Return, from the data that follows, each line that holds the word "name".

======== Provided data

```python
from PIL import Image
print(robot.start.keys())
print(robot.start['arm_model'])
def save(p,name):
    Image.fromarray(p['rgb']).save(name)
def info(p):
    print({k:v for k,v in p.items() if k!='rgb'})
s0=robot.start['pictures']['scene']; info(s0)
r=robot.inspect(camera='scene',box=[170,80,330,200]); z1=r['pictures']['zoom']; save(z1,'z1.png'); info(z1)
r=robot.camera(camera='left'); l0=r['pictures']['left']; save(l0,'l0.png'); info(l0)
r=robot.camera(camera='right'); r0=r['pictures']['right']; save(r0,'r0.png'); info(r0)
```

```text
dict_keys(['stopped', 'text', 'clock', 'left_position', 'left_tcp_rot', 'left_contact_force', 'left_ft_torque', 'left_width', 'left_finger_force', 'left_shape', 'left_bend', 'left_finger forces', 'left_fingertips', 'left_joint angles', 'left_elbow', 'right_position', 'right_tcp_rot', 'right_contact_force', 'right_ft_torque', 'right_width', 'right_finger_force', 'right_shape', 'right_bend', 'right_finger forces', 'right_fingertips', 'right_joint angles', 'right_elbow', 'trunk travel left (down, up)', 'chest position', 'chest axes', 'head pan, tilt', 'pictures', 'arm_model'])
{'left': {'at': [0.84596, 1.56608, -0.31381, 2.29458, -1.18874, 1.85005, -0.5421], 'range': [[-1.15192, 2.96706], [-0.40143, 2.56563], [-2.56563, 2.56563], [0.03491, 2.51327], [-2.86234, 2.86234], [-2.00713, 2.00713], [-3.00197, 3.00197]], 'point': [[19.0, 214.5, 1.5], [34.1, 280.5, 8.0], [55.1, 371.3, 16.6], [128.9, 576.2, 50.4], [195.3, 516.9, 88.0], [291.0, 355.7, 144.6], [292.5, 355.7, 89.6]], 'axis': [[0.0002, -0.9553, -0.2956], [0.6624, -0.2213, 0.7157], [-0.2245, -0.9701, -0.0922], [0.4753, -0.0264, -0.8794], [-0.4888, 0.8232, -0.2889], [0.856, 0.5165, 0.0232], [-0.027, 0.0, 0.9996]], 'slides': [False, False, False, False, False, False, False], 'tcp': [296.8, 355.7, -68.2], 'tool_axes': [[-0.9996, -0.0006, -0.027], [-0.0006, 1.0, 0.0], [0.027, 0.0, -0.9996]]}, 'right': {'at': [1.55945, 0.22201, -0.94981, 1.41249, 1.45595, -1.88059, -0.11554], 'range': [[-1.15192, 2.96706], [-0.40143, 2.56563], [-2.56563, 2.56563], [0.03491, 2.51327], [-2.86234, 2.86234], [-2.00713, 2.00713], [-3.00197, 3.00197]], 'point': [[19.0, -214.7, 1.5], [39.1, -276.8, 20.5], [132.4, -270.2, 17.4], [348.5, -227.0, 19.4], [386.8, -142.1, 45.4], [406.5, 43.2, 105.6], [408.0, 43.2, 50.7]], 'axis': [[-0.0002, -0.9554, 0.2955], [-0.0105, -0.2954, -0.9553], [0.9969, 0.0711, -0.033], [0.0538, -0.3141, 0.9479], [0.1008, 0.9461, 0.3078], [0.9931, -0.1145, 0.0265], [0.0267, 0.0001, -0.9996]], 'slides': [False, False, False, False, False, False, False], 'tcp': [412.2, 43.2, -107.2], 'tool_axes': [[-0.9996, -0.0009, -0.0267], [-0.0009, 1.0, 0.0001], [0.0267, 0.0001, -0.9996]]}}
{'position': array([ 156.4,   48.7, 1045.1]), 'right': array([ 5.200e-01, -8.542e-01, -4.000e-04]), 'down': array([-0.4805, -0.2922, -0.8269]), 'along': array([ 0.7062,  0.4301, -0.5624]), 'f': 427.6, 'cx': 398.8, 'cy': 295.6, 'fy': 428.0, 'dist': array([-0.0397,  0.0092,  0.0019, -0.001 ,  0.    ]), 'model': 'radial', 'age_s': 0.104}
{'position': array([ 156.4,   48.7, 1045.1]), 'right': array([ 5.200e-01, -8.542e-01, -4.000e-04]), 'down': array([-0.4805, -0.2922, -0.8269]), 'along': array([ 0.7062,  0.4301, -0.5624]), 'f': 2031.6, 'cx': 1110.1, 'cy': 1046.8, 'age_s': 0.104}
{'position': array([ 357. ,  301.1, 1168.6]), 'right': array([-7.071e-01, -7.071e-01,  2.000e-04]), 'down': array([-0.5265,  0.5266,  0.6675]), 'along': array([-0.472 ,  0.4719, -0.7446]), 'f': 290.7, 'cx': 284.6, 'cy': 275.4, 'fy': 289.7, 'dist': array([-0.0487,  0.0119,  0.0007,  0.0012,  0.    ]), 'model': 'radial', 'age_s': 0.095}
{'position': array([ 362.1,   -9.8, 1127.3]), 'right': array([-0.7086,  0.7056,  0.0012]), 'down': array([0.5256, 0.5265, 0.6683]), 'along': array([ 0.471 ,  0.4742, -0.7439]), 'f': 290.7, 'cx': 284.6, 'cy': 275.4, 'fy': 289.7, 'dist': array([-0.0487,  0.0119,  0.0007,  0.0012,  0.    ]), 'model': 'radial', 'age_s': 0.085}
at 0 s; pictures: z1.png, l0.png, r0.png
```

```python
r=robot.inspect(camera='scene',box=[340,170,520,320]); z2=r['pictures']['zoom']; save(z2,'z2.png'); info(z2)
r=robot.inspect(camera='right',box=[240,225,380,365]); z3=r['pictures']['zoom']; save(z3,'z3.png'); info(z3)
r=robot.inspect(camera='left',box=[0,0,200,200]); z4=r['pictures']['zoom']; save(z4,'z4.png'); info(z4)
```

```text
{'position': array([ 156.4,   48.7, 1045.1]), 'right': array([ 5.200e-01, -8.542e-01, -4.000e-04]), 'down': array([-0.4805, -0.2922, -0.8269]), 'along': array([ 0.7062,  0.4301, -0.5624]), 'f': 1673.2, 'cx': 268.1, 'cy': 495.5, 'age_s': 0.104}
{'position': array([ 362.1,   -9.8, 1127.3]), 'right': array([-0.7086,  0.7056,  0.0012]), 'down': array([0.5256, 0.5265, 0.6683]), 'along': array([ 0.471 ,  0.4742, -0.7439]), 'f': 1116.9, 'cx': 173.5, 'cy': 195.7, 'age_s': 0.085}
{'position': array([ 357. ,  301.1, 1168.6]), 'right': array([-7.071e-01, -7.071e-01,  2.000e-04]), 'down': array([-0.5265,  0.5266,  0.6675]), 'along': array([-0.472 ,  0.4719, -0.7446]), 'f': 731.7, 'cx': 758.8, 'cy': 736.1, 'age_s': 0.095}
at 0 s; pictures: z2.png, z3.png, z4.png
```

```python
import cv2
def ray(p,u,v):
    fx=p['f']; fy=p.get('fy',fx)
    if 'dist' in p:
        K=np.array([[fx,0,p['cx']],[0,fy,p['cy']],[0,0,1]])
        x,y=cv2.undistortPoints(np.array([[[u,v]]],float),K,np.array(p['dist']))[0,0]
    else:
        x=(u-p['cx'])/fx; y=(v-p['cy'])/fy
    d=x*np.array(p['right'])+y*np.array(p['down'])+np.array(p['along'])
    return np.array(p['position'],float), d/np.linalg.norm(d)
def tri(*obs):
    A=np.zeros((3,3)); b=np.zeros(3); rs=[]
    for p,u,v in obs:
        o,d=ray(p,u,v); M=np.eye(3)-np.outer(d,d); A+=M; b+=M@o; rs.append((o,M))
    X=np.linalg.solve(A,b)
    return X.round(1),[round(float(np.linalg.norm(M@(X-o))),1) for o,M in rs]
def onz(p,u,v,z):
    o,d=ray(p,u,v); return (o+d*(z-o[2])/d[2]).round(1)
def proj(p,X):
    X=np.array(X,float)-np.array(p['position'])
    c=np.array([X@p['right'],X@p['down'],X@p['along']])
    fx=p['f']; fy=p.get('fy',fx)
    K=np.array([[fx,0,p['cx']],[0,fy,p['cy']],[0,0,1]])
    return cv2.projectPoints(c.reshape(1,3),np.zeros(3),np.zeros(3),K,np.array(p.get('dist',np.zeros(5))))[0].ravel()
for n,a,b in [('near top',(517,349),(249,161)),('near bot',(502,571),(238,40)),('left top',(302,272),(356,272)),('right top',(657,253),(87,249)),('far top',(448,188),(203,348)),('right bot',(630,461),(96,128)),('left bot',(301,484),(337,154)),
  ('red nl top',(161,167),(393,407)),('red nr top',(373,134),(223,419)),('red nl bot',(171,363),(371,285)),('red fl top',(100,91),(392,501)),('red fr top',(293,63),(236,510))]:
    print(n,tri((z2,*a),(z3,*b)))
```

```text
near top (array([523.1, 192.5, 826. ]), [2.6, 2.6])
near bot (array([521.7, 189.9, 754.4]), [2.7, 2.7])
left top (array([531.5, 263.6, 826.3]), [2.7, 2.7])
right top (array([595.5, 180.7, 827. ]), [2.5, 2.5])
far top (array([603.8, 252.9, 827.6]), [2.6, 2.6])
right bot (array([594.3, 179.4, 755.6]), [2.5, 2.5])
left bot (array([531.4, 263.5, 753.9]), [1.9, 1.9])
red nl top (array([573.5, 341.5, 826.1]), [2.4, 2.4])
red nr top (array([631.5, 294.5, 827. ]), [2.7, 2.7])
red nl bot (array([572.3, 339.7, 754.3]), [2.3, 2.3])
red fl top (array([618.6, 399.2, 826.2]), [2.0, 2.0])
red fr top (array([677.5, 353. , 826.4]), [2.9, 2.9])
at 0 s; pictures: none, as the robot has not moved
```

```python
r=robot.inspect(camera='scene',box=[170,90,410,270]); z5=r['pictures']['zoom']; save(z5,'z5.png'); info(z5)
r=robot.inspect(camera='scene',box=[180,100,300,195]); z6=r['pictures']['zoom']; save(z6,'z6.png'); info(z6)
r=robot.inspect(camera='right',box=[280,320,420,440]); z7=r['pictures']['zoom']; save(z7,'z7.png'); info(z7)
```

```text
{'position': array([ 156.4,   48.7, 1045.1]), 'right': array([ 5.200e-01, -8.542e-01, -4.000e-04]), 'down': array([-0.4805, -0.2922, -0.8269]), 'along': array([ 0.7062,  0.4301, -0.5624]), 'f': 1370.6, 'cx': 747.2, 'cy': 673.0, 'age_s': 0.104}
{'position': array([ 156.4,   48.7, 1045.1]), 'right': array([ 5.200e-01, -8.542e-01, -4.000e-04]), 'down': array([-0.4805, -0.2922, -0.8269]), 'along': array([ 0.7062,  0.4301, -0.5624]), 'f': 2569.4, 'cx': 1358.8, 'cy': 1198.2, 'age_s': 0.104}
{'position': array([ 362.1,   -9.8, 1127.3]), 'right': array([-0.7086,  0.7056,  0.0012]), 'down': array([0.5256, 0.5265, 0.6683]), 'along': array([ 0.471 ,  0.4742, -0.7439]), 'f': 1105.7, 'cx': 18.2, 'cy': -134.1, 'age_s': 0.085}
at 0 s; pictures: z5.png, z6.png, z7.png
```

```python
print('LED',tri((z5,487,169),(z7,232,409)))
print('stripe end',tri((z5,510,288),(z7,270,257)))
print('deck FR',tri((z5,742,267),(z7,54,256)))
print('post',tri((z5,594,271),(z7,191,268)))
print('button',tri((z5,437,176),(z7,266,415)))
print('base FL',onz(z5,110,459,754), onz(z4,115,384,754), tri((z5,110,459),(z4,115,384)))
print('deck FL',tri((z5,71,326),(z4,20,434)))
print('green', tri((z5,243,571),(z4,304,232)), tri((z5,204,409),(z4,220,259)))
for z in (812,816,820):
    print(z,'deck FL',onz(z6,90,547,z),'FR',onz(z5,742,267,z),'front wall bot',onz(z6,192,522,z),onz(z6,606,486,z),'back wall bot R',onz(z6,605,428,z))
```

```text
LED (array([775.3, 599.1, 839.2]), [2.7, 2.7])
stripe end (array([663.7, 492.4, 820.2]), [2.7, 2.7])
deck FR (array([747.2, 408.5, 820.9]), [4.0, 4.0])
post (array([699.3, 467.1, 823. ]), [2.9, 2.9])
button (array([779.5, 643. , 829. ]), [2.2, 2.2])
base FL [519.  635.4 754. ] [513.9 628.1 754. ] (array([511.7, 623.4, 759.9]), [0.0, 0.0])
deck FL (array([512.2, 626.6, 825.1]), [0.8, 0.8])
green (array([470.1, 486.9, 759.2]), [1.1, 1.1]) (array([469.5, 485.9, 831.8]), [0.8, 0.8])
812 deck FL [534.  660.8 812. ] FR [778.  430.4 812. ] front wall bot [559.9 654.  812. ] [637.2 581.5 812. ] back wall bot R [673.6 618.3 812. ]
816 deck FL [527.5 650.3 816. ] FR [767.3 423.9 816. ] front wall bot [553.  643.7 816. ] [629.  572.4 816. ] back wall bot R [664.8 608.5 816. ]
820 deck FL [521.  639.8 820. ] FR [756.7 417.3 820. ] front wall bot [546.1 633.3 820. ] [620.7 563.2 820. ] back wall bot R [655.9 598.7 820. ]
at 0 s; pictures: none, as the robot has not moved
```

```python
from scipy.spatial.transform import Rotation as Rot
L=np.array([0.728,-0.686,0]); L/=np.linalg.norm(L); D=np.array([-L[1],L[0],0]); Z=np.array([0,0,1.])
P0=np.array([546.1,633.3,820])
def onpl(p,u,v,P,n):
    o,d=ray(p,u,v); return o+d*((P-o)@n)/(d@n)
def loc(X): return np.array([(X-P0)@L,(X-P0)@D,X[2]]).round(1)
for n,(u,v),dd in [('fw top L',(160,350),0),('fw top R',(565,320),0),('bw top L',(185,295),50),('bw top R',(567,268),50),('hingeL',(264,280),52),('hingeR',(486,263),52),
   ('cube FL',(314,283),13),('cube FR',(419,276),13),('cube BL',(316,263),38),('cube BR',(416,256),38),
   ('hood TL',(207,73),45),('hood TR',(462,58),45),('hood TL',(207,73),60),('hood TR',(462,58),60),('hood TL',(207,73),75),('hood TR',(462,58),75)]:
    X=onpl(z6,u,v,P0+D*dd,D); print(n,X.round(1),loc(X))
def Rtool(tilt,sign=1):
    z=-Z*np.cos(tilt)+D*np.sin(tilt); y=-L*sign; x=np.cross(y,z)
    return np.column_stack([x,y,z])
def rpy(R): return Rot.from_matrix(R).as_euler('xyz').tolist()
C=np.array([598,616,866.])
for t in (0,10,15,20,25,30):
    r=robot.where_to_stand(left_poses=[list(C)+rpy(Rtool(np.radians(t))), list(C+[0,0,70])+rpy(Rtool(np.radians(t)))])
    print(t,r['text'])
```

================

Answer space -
def save(p,name):
    Image.fromarray(p['rgb']).save(name)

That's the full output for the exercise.